Gordon Edwards. 14 Dec 25

 I wrote that 

“…selling raffinate as fertilizer goes on all the time from the world’s largest uranium refinery owned by Cameco, situated at Blind River on the north shore of Georgian Bay.”

This sentence is incorrect. Raffinate from Blind River is not used as fertilizer. I apologize for the error. 

Radioactive fertilizer from the Canadian uranium industry does not come from the Cameco Blind River refinery but from two other sources – the Cameco Key Lake uranium mill in Northern Saskatchewan, and the Cameo uranium dioxide conversion facility at Port Hope Ontario. 

Moreover, the material that is being used in radioactive fertilizer is not raffinate (i.e. refinery waste).
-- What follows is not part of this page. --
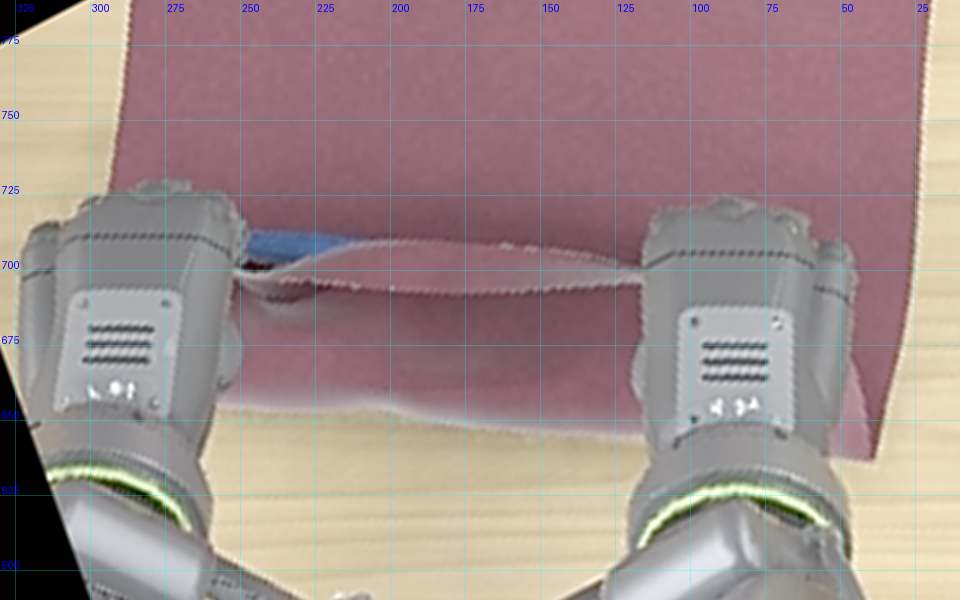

It is ammonium sulphate that is recovered from the Key Lake uranium processing circuits and sold as fertilizer, together with a liquid by-product of Cameco’s Port Hope uranium dioxide conversion plant – an ammonium nitrate solution – that is sold to a local agricultural supply company for use in fertilizer production.

 The use of similar waste solutions from nuclear fuel facilities as fertilizer has been a concern in other jurisdictions as well. So at the present time, it is not raffinate but ammonium compounds that have been used in uranium processing that ends up in fertilizer. I apologize for not checking the facts much more carefully..
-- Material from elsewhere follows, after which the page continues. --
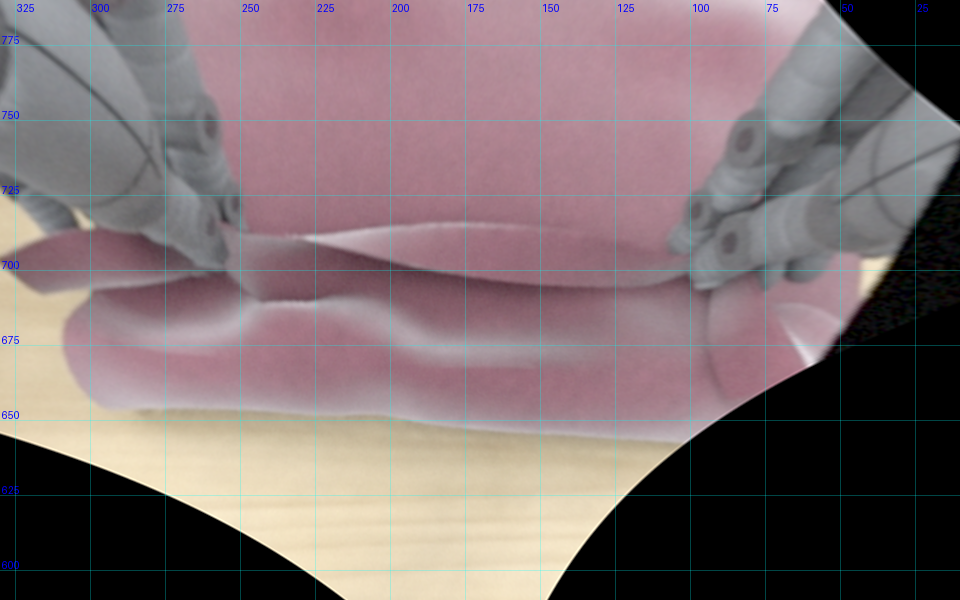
About radioactive fertilizer and the nuclear industry.

A lot of the  phosphate used for fertilizer comes from Florida where the phosphate ore is mined. That ore is contaminated with uranium and its decay products, especially radium. Radium disintegrates to produce radon gas Radon-222) and this builds up in an enclosed space, without adequate ventiliation, reaching an “equilibrium” in about one month. 

That’s why Florida was the first “hot spot” that alerted the US government to the major public health hazard posed by radon, which is estimated to kill about 20-30 thousand Americans every year. Every atom of radon comes from the disintegration of a radium atom, and in turn, every atom of radium started out as an atom of uranium.
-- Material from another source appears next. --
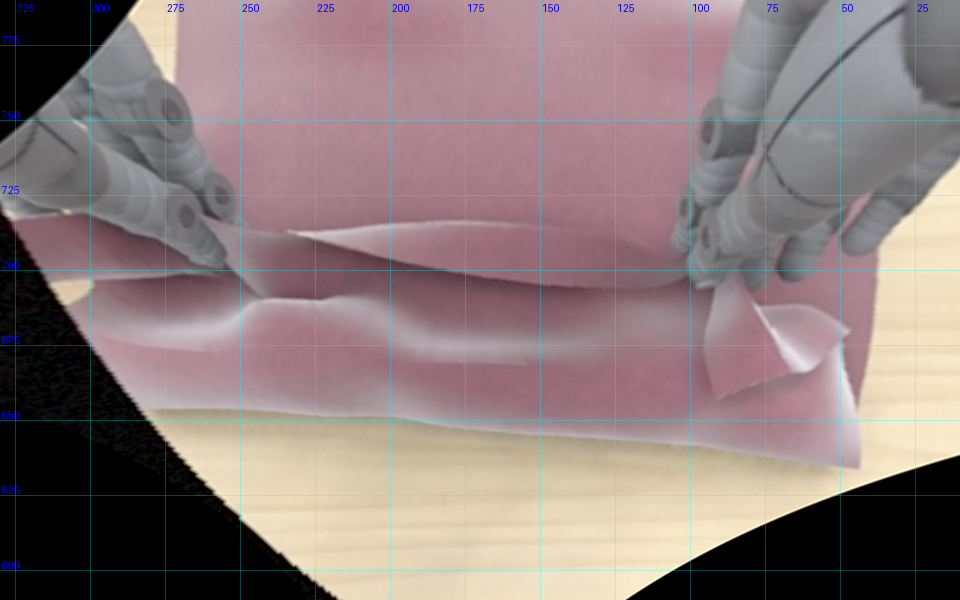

Radioactive quilibrium means #becquerels of radium = #becquerels of radon.  One becquerel being one disintegration per second. In a simiar way, if pure radon gas is in an enclosed container, it will reach equilibrium with its four short-lived decay products in a couple of hours – so the radioactivity in the container is about five times greater than it was originally, as all the short-lived decay products have attained roughly the same level of radioactivity as the radon. 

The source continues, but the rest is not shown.